Le développement est suspendu par un de ces lents répits de méditation que l’on rencontre souvent chez Liszt et non pas dans ses seuls « poèmes symphoniques » : « allusion à Ophélie », dit la partition ; mais Ophélie joue-t-elle un rôle si important dans le caractère d’Hamlet, sinon dans le drame ? Elle n’est qu’une simple formalité, dont il se désintéresse vite. Le fait même que Liszt ait cru devoir marquer ici son intention en trahit l’artifice : rien de pareil à la Gretchen de la Faust-Symphonie ou même à la Francesca de la Dante-Symphonie. Après cet épisode un peu adventice, la reprise d’un développement chaleureux et inquiet, sur les thèmes antérieurs, amène une lente conclusion où reparaît le vague initial. Rien non plus, à proprement parler, de funèbre qui puisse évoquer la scène du cimetière et moins encore le massacre final, mais l’affirmation répétée de l’incurable découragement et de l’impuissance devant les hommes et les choses : Liszt ne tue pas Hamlet, il le laisse vivre dans son inquiétude.
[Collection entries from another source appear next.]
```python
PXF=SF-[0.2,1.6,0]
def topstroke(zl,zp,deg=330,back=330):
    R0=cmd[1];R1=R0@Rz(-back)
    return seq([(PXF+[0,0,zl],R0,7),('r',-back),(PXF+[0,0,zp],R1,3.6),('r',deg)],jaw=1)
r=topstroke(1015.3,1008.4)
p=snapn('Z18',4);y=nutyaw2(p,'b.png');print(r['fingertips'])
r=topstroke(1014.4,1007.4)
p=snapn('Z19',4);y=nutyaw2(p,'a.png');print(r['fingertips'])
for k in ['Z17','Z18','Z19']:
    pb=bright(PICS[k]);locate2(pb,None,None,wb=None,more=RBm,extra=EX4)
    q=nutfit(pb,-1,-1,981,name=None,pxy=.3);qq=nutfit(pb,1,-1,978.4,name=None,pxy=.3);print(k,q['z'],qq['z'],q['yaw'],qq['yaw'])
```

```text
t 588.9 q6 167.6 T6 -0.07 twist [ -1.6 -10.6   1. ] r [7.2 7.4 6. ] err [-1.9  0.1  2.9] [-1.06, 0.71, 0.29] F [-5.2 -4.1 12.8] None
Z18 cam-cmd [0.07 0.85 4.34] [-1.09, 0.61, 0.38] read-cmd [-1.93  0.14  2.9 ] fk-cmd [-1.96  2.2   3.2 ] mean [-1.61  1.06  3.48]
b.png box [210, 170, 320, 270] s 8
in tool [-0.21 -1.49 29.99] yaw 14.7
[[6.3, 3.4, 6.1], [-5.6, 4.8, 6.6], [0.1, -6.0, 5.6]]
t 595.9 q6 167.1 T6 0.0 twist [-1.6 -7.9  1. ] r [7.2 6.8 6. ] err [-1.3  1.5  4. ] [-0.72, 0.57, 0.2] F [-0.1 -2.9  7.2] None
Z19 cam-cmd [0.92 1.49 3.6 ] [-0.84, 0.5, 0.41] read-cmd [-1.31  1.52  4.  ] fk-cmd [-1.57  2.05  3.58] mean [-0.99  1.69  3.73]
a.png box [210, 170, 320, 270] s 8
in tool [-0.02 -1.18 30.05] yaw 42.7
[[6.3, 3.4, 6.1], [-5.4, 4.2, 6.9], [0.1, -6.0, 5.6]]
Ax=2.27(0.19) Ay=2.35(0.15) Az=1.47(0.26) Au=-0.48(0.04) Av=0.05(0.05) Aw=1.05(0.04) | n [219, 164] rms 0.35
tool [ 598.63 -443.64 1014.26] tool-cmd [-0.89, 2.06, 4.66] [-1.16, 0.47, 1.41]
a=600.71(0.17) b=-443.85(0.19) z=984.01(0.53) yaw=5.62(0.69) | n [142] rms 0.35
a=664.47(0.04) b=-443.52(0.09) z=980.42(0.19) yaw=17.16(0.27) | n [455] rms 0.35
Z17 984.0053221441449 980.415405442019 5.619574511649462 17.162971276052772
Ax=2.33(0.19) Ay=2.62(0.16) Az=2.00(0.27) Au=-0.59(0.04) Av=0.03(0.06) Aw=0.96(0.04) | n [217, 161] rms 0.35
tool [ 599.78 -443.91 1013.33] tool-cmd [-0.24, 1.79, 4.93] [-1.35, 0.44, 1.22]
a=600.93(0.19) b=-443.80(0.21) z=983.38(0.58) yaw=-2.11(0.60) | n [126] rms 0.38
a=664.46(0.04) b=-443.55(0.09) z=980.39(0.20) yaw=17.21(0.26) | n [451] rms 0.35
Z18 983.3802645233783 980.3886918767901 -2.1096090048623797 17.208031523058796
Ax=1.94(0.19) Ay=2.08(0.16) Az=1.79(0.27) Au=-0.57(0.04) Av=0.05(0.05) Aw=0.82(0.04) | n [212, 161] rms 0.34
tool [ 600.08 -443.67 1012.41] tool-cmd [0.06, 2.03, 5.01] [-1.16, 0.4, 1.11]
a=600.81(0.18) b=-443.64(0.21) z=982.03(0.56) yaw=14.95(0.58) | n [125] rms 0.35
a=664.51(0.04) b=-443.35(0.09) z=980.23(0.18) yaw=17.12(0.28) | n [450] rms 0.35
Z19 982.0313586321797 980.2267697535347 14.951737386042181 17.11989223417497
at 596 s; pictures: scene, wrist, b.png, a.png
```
Les thèmes de l’œuvre sont expressifs et accentués. L’indécision qu’exprime la musique est bien celle qui émane du drame, mais là, elle est soutenue, éclairée par la matérialité du spectacle, par la réalité corporelle des personnages. Faute de ce tuteur, elle reste ici décevante et énigmatique. L’Hamlet de Liszt manque d’ailleurs de ce ressort individuel plus ou moins caché que nous avons rencontré dans Tasso et Mazeppa et qui, en se détendant, lançait avec plus de force un développement dont il déterminait aussi la courbe.

Comme Hamlet, Prométhée dessine un caractère[1].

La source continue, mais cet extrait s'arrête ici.